Good Morning, Times Square
As a media façade, the ABC Times Square Studios’ LED display is a sight to behold. Nine, curvilinear, horizontal, LED video ribbons undulate around the facade’s front. Home to ABC’s Good Morning America, the building presents what seems to be a gigantic TV screen that displays network news and upcoming program and entertainment previews. Actually, the display, the only LED sign in the world that’s integrally involved with a major-TV-network program, is trailblazing the future of media-façade-based “performance signage.”
Easily seen throughout Times Square, the display broke ground as a media façade, a term that describes an LED video display that completely covers a building’s front cladding. Media facades now proliferate on Times Square to capitalize on the area’s advertising clout.
A precursor to media facades
Originally created in 1999 by its corporate parent, the Walt Disney Co., the ABC Times Square Studios’ LED spectacular is one of the area’s oldest such displays. Having beamed more than 70,000 hours of news and entertainment for eight years, the screen has recently been updated by D3 (Rancho Cordova, CA), a full-service LED video-display firm that designs and fabricates high-definiLED video displays.

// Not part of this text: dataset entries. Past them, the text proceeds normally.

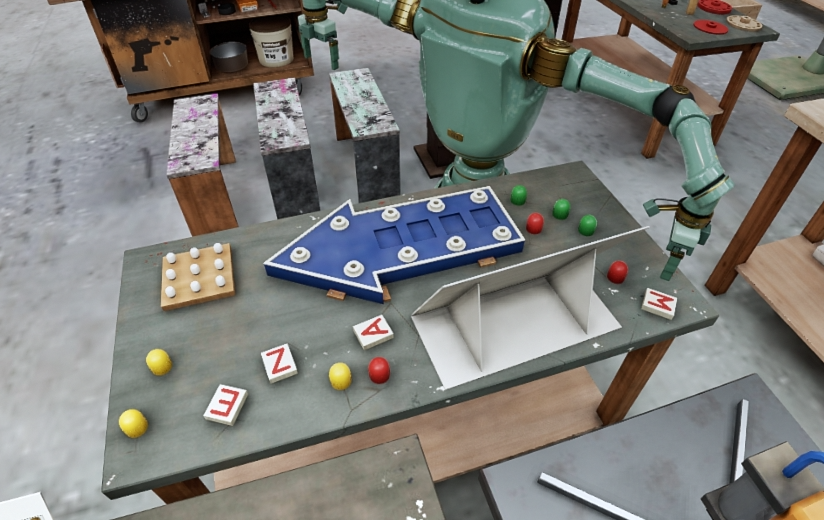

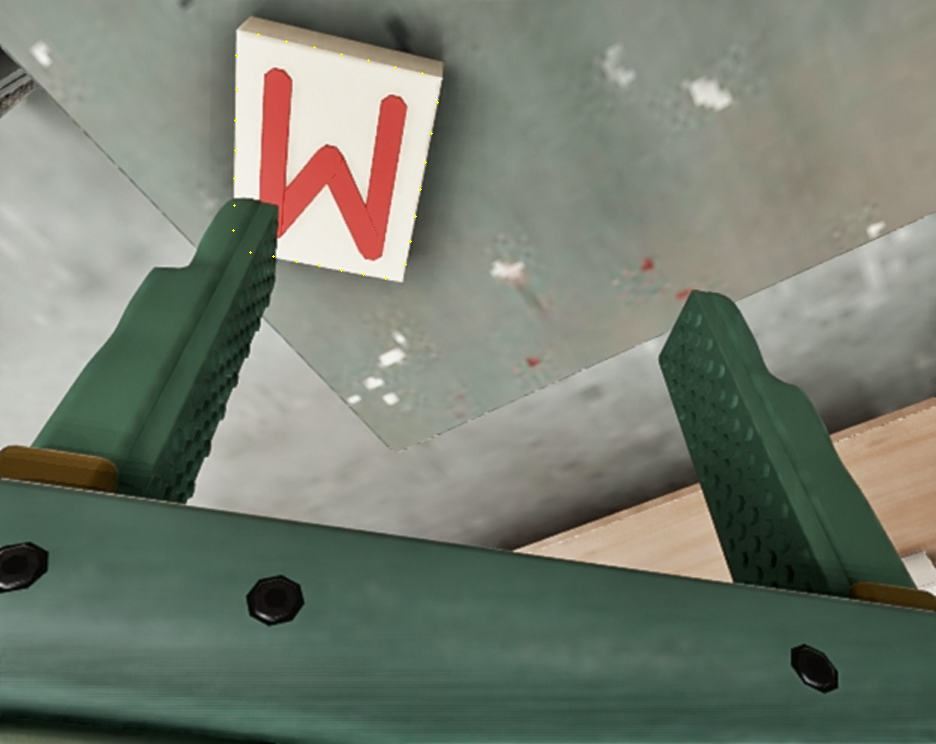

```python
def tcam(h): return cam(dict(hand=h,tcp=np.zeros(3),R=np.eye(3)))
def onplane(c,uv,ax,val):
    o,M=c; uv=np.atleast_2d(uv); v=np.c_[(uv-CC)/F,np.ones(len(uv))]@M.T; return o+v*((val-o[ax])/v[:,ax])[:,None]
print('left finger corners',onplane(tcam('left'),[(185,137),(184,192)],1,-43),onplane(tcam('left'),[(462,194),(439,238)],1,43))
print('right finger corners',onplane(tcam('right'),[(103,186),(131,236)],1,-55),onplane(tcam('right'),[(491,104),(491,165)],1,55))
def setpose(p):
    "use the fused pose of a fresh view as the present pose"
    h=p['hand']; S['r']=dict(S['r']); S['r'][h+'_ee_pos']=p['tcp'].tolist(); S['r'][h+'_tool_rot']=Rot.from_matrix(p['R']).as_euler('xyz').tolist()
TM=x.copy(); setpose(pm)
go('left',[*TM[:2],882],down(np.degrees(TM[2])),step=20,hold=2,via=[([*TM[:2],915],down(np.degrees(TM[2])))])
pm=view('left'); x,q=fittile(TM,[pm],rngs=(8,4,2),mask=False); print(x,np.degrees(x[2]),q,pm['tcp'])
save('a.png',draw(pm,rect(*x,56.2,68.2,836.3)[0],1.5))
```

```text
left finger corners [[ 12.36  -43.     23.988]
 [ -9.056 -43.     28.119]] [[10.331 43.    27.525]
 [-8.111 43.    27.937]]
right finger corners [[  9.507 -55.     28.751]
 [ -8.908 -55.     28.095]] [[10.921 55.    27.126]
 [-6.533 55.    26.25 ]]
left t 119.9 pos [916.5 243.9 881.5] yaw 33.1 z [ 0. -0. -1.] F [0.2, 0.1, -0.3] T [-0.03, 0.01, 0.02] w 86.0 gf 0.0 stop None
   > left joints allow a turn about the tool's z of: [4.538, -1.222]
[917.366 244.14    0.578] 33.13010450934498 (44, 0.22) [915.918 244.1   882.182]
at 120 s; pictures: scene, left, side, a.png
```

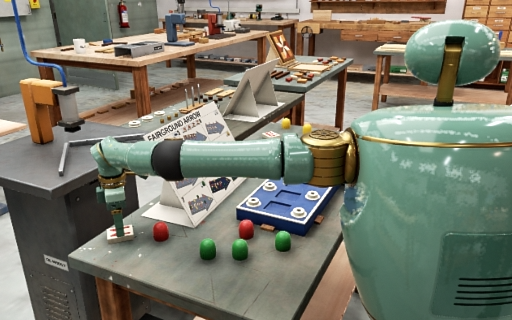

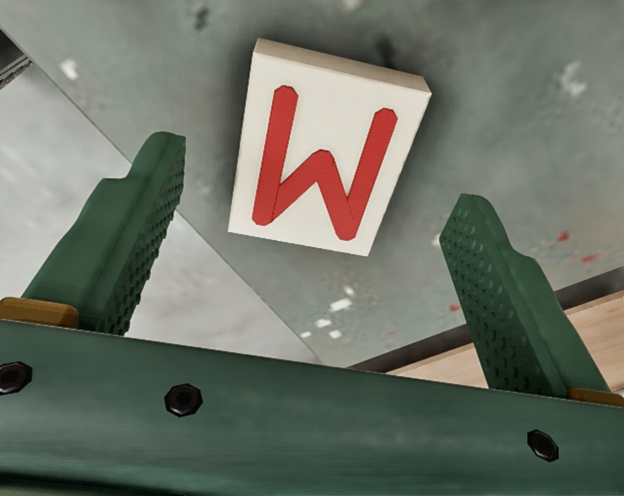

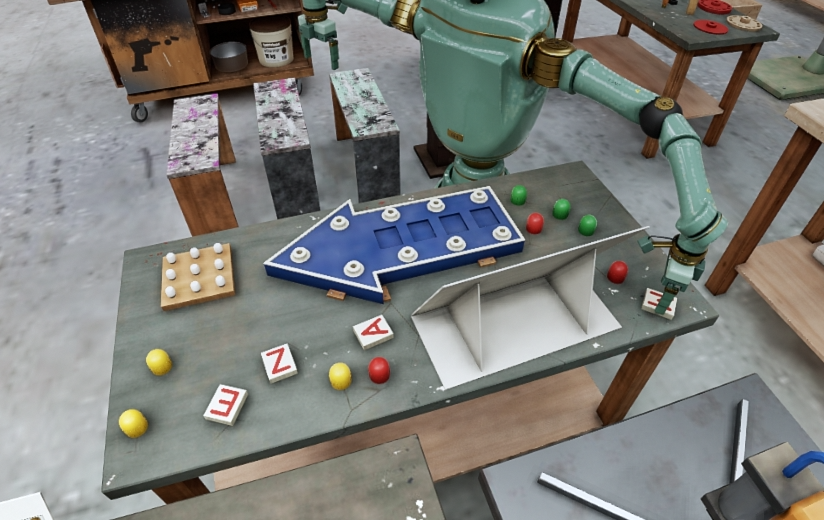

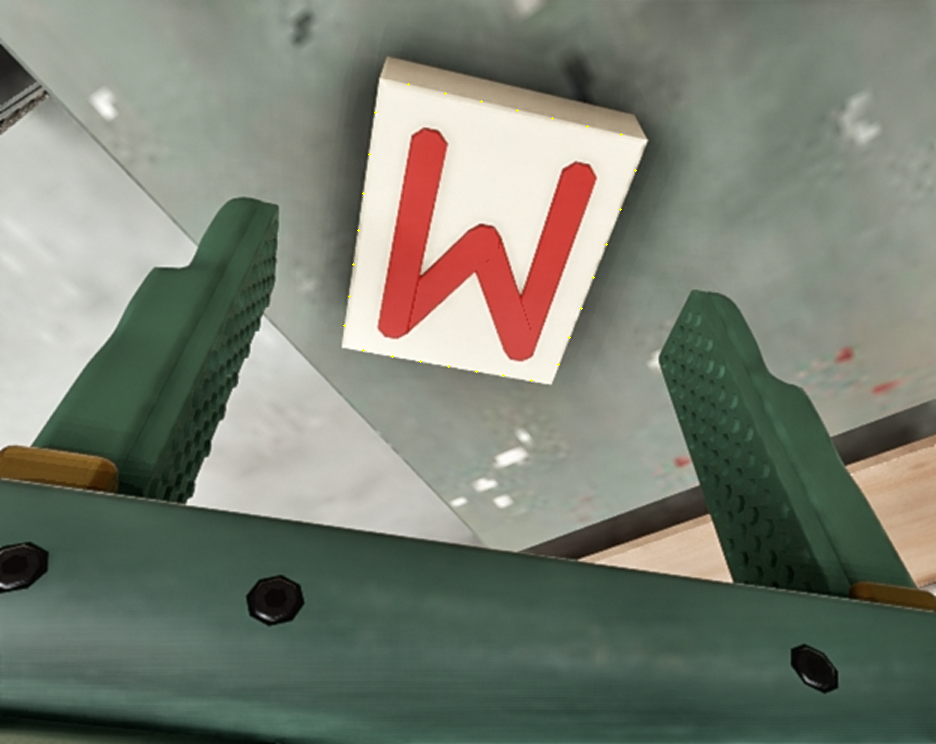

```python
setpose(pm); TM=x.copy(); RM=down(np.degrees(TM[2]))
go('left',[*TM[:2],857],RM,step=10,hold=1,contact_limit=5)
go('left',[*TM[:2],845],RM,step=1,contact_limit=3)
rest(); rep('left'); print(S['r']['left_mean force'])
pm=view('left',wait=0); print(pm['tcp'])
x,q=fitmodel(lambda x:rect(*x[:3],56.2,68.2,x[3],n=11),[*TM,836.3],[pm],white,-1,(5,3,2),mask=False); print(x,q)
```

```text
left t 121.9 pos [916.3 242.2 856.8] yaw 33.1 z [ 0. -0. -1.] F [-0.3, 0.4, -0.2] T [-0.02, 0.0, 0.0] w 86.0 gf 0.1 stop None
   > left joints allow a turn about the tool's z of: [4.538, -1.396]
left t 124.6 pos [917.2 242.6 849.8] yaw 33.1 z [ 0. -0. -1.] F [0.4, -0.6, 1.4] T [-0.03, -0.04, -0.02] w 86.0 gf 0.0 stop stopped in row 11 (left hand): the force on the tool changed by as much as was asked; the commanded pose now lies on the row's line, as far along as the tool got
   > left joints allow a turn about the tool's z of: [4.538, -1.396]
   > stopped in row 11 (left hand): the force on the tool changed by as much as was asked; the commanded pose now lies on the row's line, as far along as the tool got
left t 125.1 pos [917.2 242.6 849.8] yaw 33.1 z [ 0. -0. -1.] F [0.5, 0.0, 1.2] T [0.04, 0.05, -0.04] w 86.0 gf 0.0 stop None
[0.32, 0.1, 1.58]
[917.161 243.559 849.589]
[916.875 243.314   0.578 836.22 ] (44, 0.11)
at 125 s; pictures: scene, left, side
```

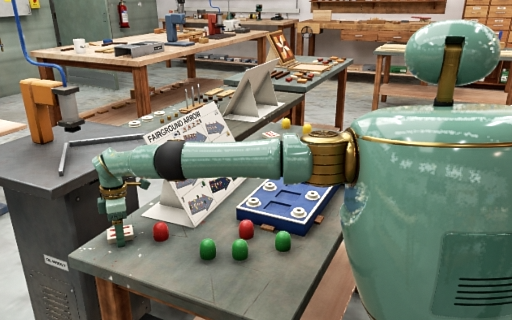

D3 LED screens also appeared recently in several other Times Square sites, such as a display replacement for the Armed Forces Recruiting station, the exterior displays on M&Ms® Retail World (see ST, October 2007, page 90) and Ripley’s Believe It Or Not Odditorium (see ST, August 2007, page 90).
Initially built by Multimedia LED (Rancho Cordova, CA), the integrated LED display was divided into nine, separate, horizontal, LED ribbons, each approximately 133 ft. long, that extended lengthwise across the building. The first seven, full-color ribbons boasted a 50mm pixel pitch and formed a video-ribbon screen across the front of the building.
To enhance the display’s visual appeal, a SONY JumboTron LED videoscreen was embedded within the bigger Multimedia LED screen. Below that, the text-feature band briefly summarized the story behind the video image. The lowest ribbon broadcast sports news, and the one above that broadcast news headlines.
To facilitate the ribbon’s unique shape, NYC-based Landmark Signs built a curved, steel, interlocking frame that connected it to the building façade. Landmark built it in New Jersey, disassembled it and re-assembled it in Times Square.
“Once the full marketing value of the ABC LED display was understood by the Times Square advertising community, it became a springboard for many other LED video spectaculars [HSBC, Pontiac, Wrigley’s, LG, Samsung, etc.],” said George Pappas, a D3 founding partner who’s currently in charge of operations and manufacturing, and a former project manager of the original Multimedia project.
Having witnessed the upgrading of other displays, such as Coca-Cola (in 2005) and Budweiser (in 2007) and the addition of new, full-color, high-definition screens (Chevrolet, Pontiac and Prudential), the Disney Co. decided to upgrade the original ABC Times Square LED display.
During the summer of 2007, to prepare the ABC building for the new LED display, the original LED sign was stripped, one ribbon at a time, to its bare, steel frame. Having removed the original LED segments, Landmark retrofitted the new D3 LED modules (WS-10 units) onto the existing steel frame, from the bottom up, using the same LED-module connection points that held the first LED display in place. At least 3,551 D3 LED modules, each 3.5 in. (8 pixels) wide x 3.25 ft. (100 pixels) tall, replaced the original LED screen modules.
An icon is re-installed
The unique sign design encompasses huge glass studio windows that separate the seven ribbons above and the two below. Tony Calvano, Landmark Signs’ principal, said replacing them entailed careful planning. “During our swap out and replacement of the ABC LED modules, we started at the bottom and worked our way upwards. By the third ribbon tier, we were above the studio windows, which meant we had to protect each studio window segment as we worked above it,” Calvano said.
To protect the windows from welding sparks and dropped debris, Landmark draped and rigged a fireproof, impact-resistant tarp across the windows, below where they were replacing each ribbon of the modules. Daily, the crew set the tarp under the workspace in the morning and removed it at the end of the day.
Because of its iconic presence, the original ABC sign operated while it was retrofitted. Selectively, each old LED ribbon was turned off as its new module was installed.
Calvano said the project began with the most difficult part, the tight, curving, 3.5-ft.-radius corner of each ribbon: “The LED modules on the inside radius curve had to fit seamlessly. Then, by working from the radius outwards, we installed the rest of the ribbon, going north to the ribbon’s edge and then south to the other edge of the display. As we moved from section to section, the tarp below followed us, covering that section of studio glass. Once we perfected the radius-curve insertion technique, we did this with the other eight ribbons. All together, we replaced the entire display in about two and a half months.”